By the time my career in music journalism had ended, I’d come to understand myself a bit better. I like guardrails. I’m someone who, if I’d had to live the scene in Spinal Tap where they all get lost trying to get to the stage (“Hello Cleveland“), I would have been so freaked out about getting in trouble with somebody/everybody that I might have been weeping. I always felt one step away from getting fired and therefore losing my career/housing/etc., this at a place where other writers were charging blow-up kayaks on the company card and not turning in their stories on deadline because they were in jail. But still, I felt if I was late on any level, that was it for me. Finito. I was someone who did a dry run to an interview location so I’d know how long it would take and therefore not be late. Obviously, this was absurd given on-time in the music industry was at least 60 minutes after the appointed hour. The members of They Might Be Giants were the only people who I remember being early to an interview. But my problems with telling (R&R) time were my secret (along with the fact that I didn’t love the Beatles sufficiently).

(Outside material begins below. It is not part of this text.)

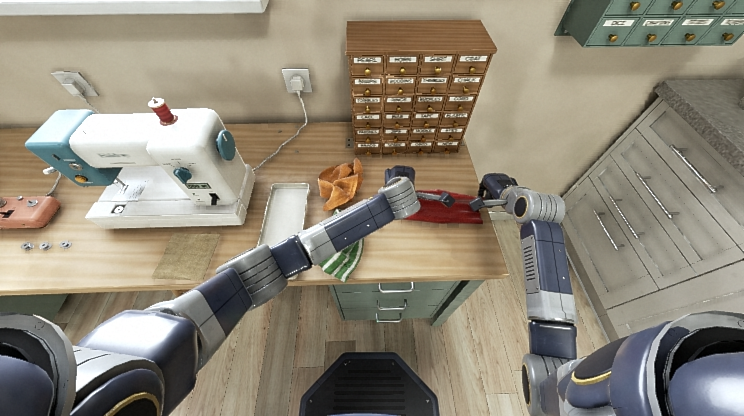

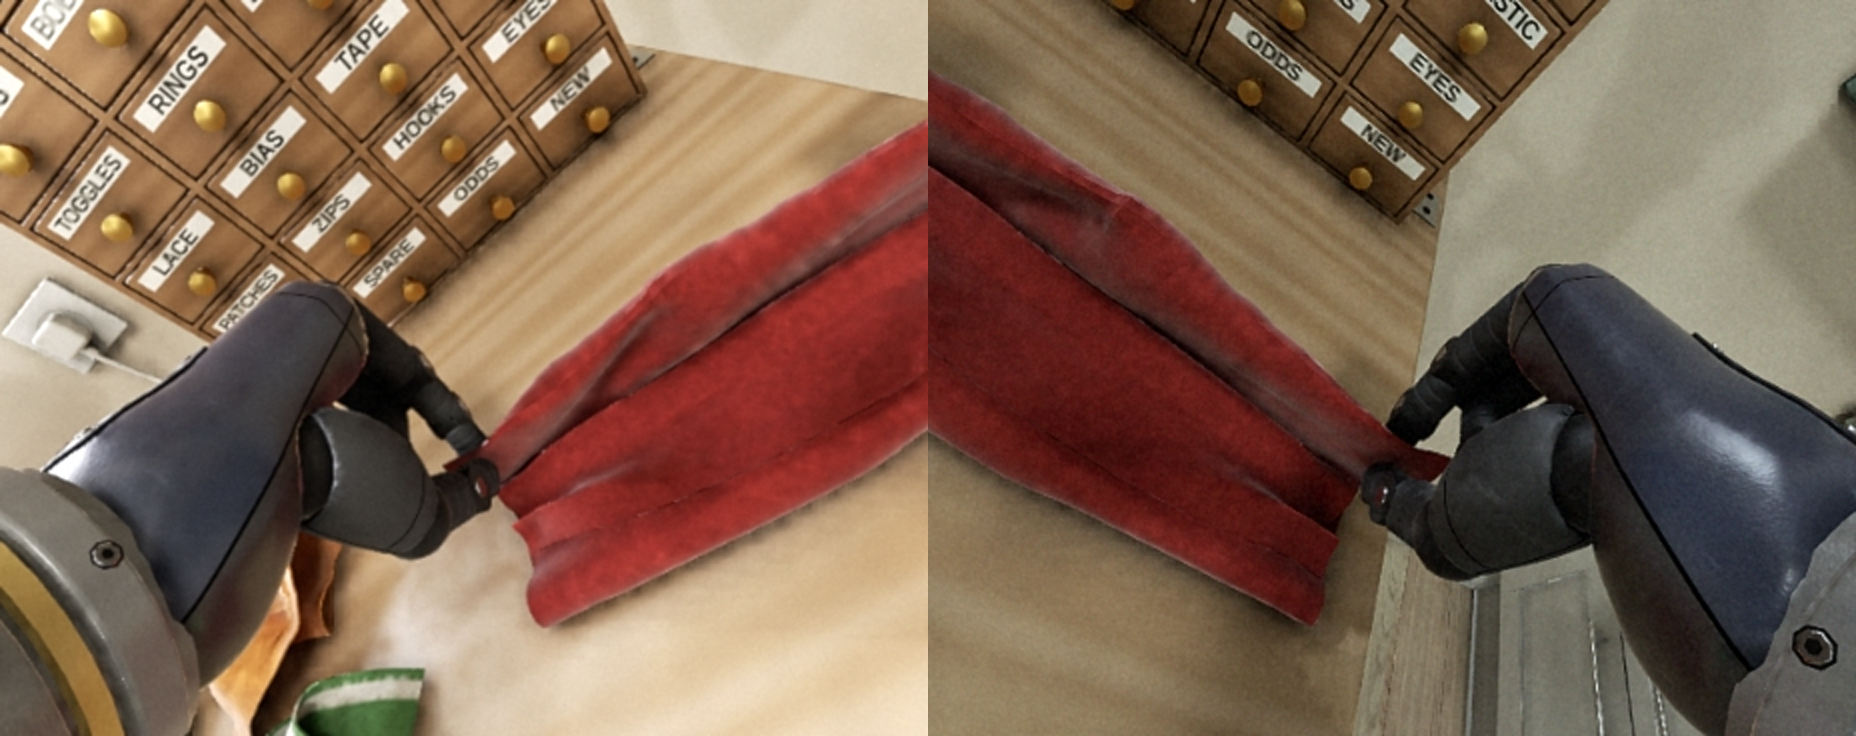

In the end, the endless entertainment I’ve had around and inside the rock’n’roll is an ongoing treasure trove of memories (witness I keep pulling them out for this blog) along with a deep appreciation of the entertainment its absurdity brings on the regular. My dream triple feature pretty much covers it all: The Song Remains the Same, This Is Spinal Tap, The Decline of Western Civilization Part Two…not necessarily in that order. The highs, the lows, the silliness. For those about to rock, I salute you.

Love, love, love this. I went the other way: Loved the music; wouldn’t touch the behind-the-scenes with a 10-ft pole. That world scared me, and I was afraid to lose the love if I got too close. With publishing, the risk of getting close seemed far less scary—no bodily harm, at least.